Вскоре объявили в республике очередной литературный конкурс, и повесть я послал туда: естественно, без фамилии и под девизом, как это строго требовалось. А незадолго до подведения итогов заместитель председателя жюри, тот самый литератор, который десять лет назад написал рецензию «В кривом зеркале», сказал мне с благодушной улыбкой: «Ох, какой только муры не поступило на конкурс… Знаешь, один даже от Александра Македонского начал повесть о гражданской войне. Обхохотались там все, когда я докладывал!»

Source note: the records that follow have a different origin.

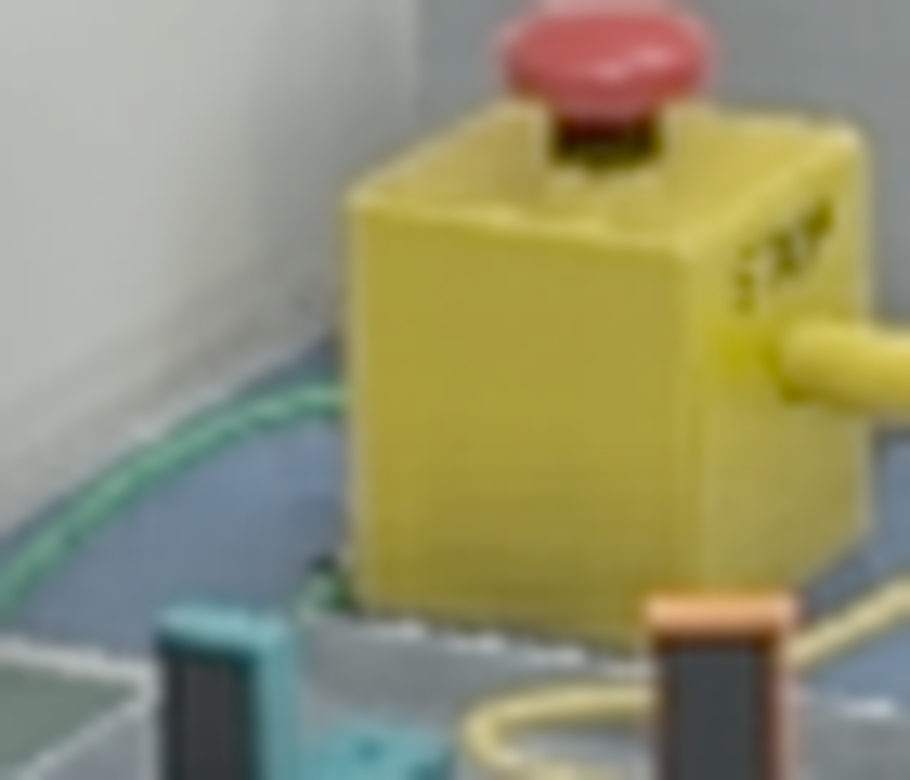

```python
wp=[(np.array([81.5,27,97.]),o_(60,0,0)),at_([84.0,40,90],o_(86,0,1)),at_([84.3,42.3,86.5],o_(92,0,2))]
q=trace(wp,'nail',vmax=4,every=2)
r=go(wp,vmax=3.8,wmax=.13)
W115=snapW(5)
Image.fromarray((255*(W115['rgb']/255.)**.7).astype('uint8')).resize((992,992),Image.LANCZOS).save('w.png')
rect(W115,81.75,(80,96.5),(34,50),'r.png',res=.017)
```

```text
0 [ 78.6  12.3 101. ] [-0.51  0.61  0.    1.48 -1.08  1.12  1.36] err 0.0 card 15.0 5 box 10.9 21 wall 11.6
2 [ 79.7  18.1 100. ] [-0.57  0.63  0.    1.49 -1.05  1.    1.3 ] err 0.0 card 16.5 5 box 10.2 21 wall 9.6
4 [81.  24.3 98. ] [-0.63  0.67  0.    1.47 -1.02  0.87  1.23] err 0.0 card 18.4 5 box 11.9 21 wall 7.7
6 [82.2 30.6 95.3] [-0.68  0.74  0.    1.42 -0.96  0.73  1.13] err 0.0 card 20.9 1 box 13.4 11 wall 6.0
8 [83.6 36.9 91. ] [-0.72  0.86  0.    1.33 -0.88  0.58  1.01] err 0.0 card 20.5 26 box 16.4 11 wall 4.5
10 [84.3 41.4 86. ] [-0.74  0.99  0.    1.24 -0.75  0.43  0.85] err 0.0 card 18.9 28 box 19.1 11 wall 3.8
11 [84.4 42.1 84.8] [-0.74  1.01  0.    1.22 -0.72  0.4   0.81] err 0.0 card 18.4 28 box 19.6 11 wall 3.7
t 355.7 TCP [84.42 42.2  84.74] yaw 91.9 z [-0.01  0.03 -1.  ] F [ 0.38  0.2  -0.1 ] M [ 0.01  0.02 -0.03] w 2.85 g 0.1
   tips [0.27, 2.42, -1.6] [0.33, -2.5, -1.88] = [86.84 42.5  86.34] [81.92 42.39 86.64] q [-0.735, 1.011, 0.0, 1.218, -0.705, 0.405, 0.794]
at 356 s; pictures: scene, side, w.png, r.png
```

Это было о моей повести. Ее к голосованию не допустили. Я перепечатал ее и послал в «Новый мир». Просто так, не думая, без какой-то надежды напечататься. Куда-то нужно было посылать, так уж в «Новый мир». А через три недели получил оттуда письмо.

Сначала даже не понял, в чем дело: слишком уж быстро. К тому же, как и с пьесой, ожидал получить назад свою рукопись с перечнем недостатков. Конверт вскрыл с тревожной настороженностью… «Думается, после некоторой доработки… могла бы быть напечатана в журнале… Сообщите, пожалуйста, смогли бы Вы приехать и когда…»

Понял, но еще не поверил. Нашел телефон на последней странице журнала, позвонил в Москву. Услышал сухой, подчеркнуто деловой голос: «Да… да… рекомендовал член редколлегии Лавренев. Пока не выезжайте, мы сообщим».

В растерянности положил трубку – ведь почти уже было поверил. Два дня ходил не то что разочарованный, а недоумевающий. И тут телеграмма: «Работа рукописью откладывается до выздоровления Лавренева, дальнейшем известим».

Позвонил еще раз, узнал о тяжелом сердечном приступе у писателя Бориса Лавренева. Какая-то женщина (видимо, Зинаида Николаевна) сказала, что это надолго, не меньше, чем на пять-шесть месяцев. И вот тогда я, кажется, поверил…

А пока что писав отчеты с пленумов, ездил к друзьям на канал в Юго-Восточные Каракумы. Ездил с другом – приблизительно одних лет со мной – уже известным московским писателем, получившим за свою первую повесть Сталинскую премию, а теперь переживавшим очередной мрачный период в своей жизни – то ли в личной, то ли в творческой. Он был меланхолического склада, мой друг, и мало говорил о себе, о сложной и трудной своей судьбе. Лишь глаза у него были пытливые и грустные. Здесь он, по договору с местной киностудией, писал сценарий о строителях канала с кем-то в соавторстве, потом число соавторов выросло до четырех, до пяти, а он только вздыхал и чуть подергивал рукой, когда обсуждался символ будущей картины: чайки над барханами. Добрые пять лет уже, как это сделалось расхожим штампом. Много позже он написал о пустыне и воде большой роман и по нему был сделан неплохой фильм.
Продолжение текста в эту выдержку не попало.